C’est le cas par exemple de La liberté religieuse en islam, un livre écrit par l’égyptien Abdelmoutâal Al Saîdi il y a plus de 60 ans. Imam et enseignant à l’université Al Azhar, influencé par le salafisme éclairé de Mohamed Abdou, Al Saîdi a dédié une grande partie de sa vie à défendre une vision moderne et ouverte de l’islam. Des positions qui lui ont valu une hostilité ouverte de ses confrères, conservateurs et traditionnels, d’Al Azhar. D’ailleurs, La liberté religieuse en islam est composé comme une réponse aux tenants d’une lecture rigide du Coran, qui n’y décèlent qu’interdictions et privations.
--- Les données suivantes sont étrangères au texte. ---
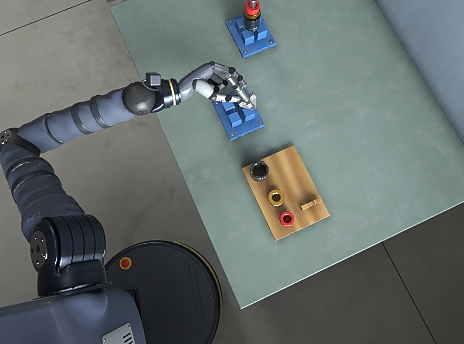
Dans ce livre, Al Saîdi défend ardemment la liberté de conscience en islam. En se basant sur le verset “Nulle contrainte en matière de religion”, il fait de la liberté de conscience un principe primordial et une règle qui s’imposent à tout le monde. Selon lui, personne ne peut obliger un individu à embrasser l’islam par la force et la violence, comme il n’existe aucune autorité sur terre suffisamment légitime pour punir celui qui décide de s’en détourner. Avec une démonstration magistrale, sources religieuses à l’appui, il explique que le châtiment de celui qui s’en détourne est d’ordre divin, qui se déroule dans l’au-delà, mais jamais sur terre. Abdelmoutâal Al Saîdi, mort en 1966, s’oppose fermement à l’idée du jihad pour imposer l’islam aux autres. Pour lui, la liberté est un bien commun à l’humanité et la religion doit être forte par sa capacité à convaincre, séduire et incarner un modèle. Les idées de cet homme éclairé et courageux méritent d’être rappelées, car elles sont encore d’actualité. La question de la liberté de conscience n’est pas encore réglée dans le monde musulman, y compris au Maroc. Notre pays a raté une occasion inespérée en refusant de consacrer ce principe dans la Constitution de 2011, pourtant ambitieuse au niveau de l’énonciation des libertés et des droits. L’opposition des conservateurs, et notamment le PJD, à l’inscription de la liberté de conscience dans la Constitution était vaine et inutile.

L’exercice de cette liberté n’est ni une subversion ni une insulte à la religion. Elle est l’affirmation d’un choix personnel, d’un rapport direct et réfléchi avec la foi et ne porte atteinte à personne. Dans un pays qui se veut à la pointe de la démocratie et du respect des droits de l’Homme dans sa région, le lien qui relie entre eux les individus est celui de la citoyenneté et de la nation. La religion est un fondement culturel et un ciment social, mais elle ne doit pas relever de la foi aveugle qui s’impose à tous. La foi est basée avant tout sur une liberté simple et essentielle, celle de croire ou de ne pas croire, comme c’est énoncé souvent dans le Coran. Une évidence qu’on préfère sacrifier sur l’autel du calcul politique et de l’aveuglement doctrinaire.